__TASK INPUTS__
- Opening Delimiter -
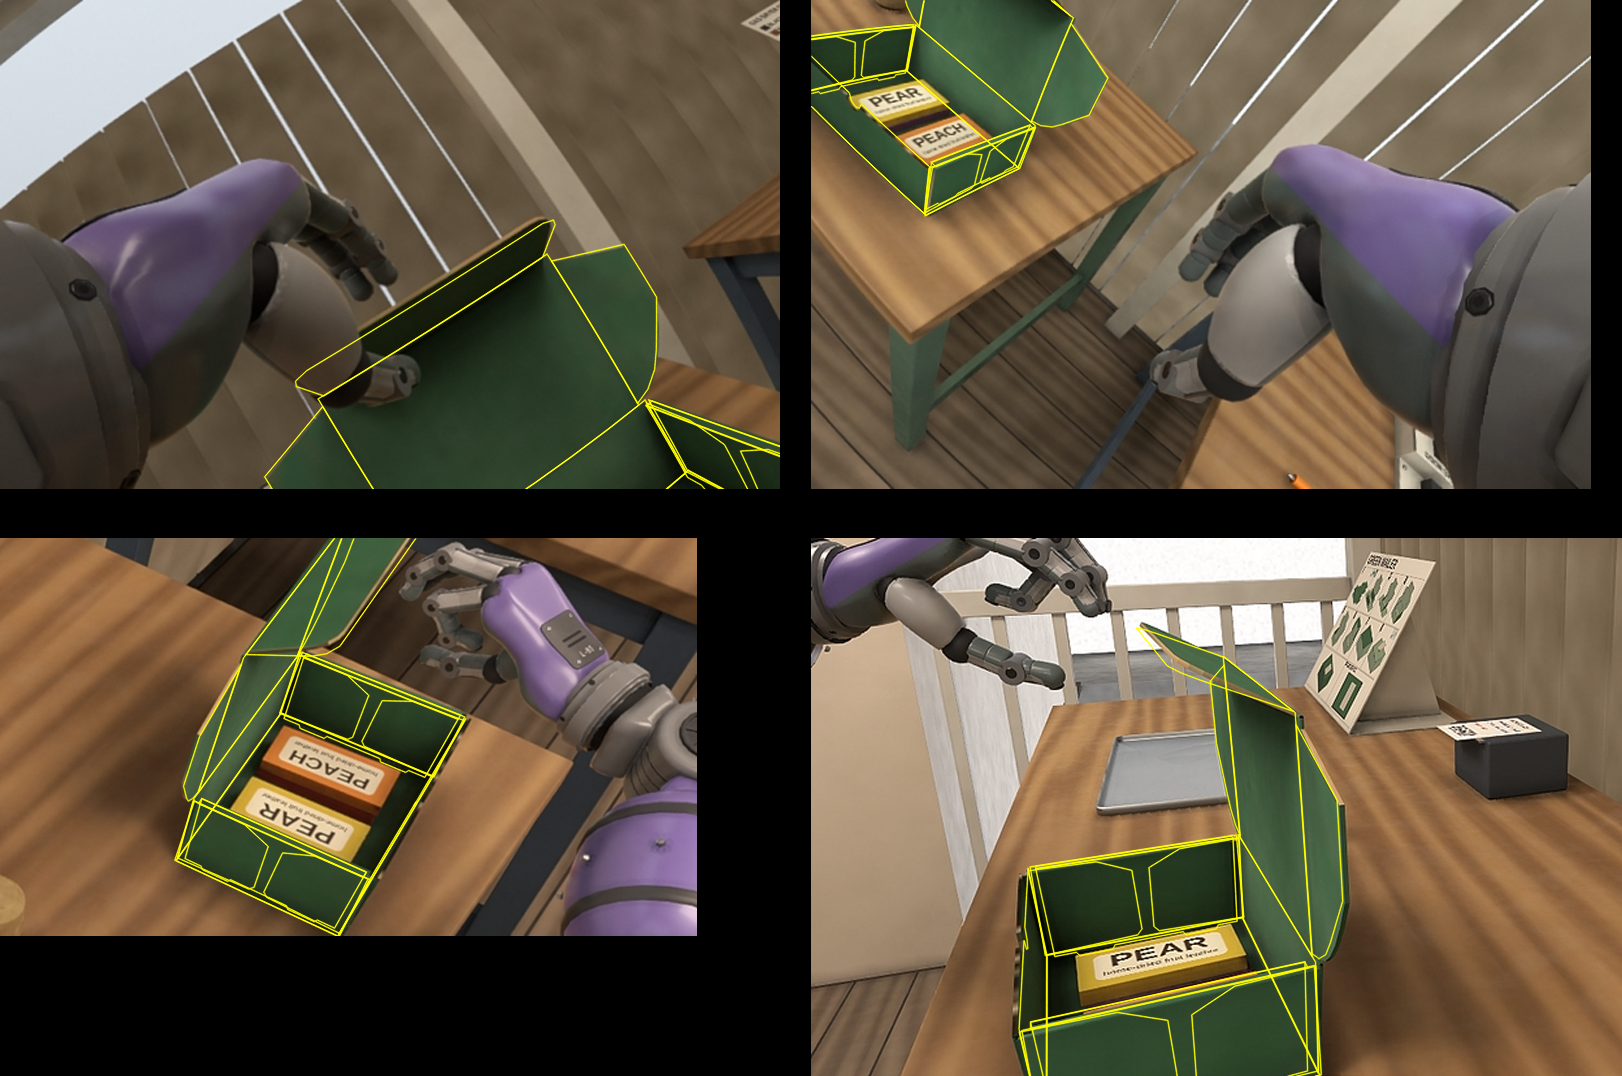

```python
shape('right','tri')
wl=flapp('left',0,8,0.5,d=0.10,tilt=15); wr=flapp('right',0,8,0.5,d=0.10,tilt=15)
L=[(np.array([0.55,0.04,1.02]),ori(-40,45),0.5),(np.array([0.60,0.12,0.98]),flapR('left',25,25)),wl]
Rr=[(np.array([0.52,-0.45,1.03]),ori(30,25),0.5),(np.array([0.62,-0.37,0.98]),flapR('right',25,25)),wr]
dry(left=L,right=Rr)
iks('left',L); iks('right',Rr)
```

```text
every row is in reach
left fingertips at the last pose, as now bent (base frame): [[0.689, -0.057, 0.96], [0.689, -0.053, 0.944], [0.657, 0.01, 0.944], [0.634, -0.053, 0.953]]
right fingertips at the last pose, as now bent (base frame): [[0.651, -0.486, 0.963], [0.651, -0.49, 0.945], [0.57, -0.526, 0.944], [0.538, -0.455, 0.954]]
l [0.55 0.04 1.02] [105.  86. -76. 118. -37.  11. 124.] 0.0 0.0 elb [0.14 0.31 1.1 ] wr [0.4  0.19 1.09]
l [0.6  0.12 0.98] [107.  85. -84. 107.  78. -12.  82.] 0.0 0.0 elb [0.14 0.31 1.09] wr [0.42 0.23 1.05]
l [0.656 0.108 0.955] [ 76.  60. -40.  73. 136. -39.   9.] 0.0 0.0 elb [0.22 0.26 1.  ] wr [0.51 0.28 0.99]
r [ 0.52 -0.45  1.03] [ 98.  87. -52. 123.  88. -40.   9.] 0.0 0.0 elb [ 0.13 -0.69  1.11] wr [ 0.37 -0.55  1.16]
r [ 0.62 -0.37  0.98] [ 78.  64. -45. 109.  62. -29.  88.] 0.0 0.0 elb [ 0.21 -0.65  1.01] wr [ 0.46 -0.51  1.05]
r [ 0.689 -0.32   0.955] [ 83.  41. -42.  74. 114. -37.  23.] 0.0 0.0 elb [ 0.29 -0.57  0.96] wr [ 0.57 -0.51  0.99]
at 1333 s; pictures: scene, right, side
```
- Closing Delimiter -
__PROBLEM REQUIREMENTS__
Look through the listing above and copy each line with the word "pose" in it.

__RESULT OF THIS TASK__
left fingertips at the last pose, as now bent (base frame): [[0.689, -0.057, 0.96], [0.689, -0.053, 0.944], [0.657, 0.01, 0.944], [0.634, -0.053, 0.953]]
right fingertips at the last pose, as now bent (base frame): [[0.651, -0.486, 0.963], [0.651, -0.49, 0.945], [0.57, -0.526, 0.944], [0.538, -0.455, 0.954]]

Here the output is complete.